Following in its footsteps, 1998’s Get Real couldn’t get away with ignoring Section 28 – jock John and geek Steven’s unlikely affair was set amid the hallways of a Basingstoke comprehensive. When the latter writes an anonymous essay about the hardships of being a closeted teen for a student magazine, one teacher refuses its publication on the grounds it has “no place in a decent school.” Interestingly, director Simon Shore revealed the character of a gay teacher wrestling with his conscience was dropped in the hope the clause would be banished by the time the film hit cinemas.

Unfortunately it would be a further five years for the Labour government to overturn the ban in England and Wales (the law was repealed in Scotland in 2000). Yet the damage the Tories had inflicted upon a generation continued to be reflected on screen, particularly in the documentary field where 1989’s Twilight City, an evocative series of interviews with London’s minority groups, had first addressed the issue.

2021’s Rebel Dykes, for example, covers the lesbian activists who famously interrupted a Six O’Clock News broadcast and abseiled into the House of Lords as a protest against the law. Are You Proud? and Hating Peter Tatchell both offer sobering insights into the period when Thatcher’s shadow always loomed ominously, while Sarah Drummond is currently piecing together the first full-length feature doc about Section 28, the Kickstarter-funded Don’t Say Gay.

Let’s not forget Thatcher herself was portrayed on screen, and with perhaps just a little too much sympathy, by Oscar darling Meryl Streep.
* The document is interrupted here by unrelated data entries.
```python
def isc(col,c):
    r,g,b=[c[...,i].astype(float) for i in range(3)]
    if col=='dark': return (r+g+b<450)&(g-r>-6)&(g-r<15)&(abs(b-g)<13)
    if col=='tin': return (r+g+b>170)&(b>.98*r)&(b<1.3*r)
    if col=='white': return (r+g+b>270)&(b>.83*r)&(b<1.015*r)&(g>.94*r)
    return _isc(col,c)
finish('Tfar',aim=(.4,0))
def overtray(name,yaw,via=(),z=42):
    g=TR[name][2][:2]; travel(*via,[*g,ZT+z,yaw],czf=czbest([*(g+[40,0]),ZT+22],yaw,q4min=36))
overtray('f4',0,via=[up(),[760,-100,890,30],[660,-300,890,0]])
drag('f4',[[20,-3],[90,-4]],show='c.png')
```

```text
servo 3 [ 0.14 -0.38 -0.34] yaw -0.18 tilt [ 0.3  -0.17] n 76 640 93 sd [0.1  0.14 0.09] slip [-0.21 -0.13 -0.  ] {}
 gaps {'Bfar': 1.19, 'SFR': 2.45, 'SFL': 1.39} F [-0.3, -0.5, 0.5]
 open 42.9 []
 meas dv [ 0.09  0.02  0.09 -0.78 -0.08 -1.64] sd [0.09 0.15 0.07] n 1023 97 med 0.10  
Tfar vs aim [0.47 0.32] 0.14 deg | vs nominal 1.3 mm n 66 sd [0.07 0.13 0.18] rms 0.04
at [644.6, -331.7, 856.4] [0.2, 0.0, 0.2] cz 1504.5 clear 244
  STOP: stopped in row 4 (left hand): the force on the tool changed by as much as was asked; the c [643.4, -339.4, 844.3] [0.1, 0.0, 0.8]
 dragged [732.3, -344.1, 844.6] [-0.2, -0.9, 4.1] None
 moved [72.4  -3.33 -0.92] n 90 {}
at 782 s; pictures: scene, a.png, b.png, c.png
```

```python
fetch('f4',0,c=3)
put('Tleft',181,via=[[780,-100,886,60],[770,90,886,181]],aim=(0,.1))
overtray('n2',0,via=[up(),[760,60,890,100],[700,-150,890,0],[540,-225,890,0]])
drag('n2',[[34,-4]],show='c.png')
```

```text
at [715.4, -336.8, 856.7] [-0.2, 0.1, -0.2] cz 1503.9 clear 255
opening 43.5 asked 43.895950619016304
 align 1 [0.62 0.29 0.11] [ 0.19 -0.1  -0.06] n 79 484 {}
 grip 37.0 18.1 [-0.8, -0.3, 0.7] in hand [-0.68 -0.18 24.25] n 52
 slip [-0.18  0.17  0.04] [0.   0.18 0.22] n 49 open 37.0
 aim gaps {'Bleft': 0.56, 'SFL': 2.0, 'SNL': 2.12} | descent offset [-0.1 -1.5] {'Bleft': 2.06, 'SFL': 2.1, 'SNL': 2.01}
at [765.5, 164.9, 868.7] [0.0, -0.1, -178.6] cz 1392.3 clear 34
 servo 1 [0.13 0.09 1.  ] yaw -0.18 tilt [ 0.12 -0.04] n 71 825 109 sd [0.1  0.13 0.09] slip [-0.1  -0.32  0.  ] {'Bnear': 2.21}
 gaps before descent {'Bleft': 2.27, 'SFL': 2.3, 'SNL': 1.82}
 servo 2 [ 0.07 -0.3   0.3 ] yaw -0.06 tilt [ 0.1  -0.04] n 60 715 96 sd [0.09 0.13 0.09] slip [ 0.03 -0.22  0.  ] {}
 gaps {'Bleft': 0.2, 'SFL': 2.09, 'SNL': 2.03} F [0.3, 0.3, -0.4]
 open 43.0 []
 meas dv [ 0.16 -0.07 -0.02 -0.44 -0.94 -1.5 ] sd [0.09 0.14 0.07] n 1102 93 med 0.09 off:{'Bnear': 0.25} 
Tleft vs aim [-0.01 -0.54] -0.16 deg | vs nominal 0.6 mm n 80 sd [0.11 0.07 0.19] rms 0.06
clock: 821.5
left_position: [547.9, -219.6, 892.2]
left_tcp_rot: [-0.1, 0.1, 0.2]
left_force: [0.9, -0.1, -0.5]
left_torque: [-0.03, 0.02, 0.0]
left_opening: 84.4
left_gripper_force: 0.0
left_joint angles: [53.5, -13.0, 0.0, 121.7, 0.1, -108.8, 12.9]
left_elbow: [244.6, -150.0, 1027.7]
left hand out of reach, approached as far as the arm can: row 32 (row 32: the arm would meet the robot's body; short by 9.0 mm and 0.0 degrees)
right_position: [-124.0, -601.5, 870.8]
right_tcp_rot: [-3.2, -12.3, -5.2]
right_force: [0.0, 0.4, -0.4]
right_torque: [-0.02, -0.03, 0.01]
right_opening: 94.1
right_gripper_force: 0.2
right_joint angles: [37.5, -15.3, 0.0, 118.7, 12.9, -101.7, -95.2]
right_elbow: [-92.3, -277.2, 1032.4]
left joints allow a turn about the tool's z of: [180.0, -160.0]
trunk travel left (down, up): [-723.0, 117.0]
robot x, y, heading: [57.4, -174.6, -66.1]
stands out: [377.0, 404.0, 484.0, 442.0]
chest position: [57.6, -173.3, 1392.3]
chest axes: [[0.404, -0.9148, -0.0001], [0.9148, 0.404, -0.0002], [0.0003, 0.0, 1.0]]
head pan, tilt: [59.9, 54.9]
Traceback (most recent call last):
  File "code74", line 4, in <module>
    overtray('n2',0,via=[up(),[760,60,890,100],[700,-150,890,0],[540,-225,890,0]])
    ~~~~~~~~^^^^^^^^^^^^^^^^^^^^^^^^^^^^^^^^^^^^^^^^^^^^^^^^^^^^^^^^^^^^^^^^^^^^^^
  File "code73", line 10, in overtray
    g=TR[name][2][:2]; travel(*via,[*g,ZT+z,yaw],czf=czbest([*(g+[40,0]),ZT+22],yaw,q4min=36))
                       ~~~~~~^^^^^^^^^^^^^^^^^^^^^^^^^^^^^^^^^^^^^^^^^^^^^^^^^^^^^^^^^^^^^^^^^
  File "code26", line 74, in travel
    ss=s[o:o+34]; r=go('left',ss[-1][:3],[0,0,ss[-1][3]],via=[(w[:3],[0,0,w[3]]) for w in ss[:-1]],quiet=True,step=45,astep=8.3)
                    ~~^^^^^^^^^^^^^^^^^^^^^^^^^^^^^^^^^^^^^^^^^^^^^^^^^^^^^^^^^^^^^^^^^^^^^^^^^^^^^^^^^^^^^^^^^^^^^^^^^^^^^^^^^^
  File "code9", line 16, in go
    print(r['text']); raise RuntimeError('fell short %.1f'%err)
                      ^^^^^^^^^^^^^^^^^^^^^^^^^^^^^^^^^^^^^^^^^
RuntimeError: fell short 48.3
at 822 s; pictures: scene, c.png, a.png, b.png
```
Frustratingly, if not surprisingly, sanitised biopic The Iron Lady neglected to feature one of her cruellest moments in power: the 1987 Tory Conference speech in which she complained, “Children who need to be taught to respect traditional moral values are being taught that they have an inalienable right to be gay.”

Ironically, Richard E. Grant, who played one of Thatcher’s most vocal critics Michael Heseltine in the same film, did remind audiences of the irreparable harm she caused in Everybody’s Talking About Jamie. In the musical’s most buoyant dance number, ‘This Was Me,’ his one-time drag queen Hugo Battersby reminisces about life in the ‘80s (“Freddie playing on the radio/The Iron Lady couldn’t stop the show”) amid re-enactments of Section 28 protests. It’s a strikingly powerful moment, and in an ideal world, would serve to highlight how much things have progressed.

There have undoubtedly been encouraging signs: in 2010, schools started showing Fit, Rikki Beadle-Blair’s Stonewall-backed drama designed to raise awareness of homophobic bullying. But the continued attempts to silence the LGBTQ community in the classroom shows that Blue Jean – the nods to VHS tapes, SlimFast diets, and watching Blind Date on a Saturday night aside – is dishearteningly still all too timely.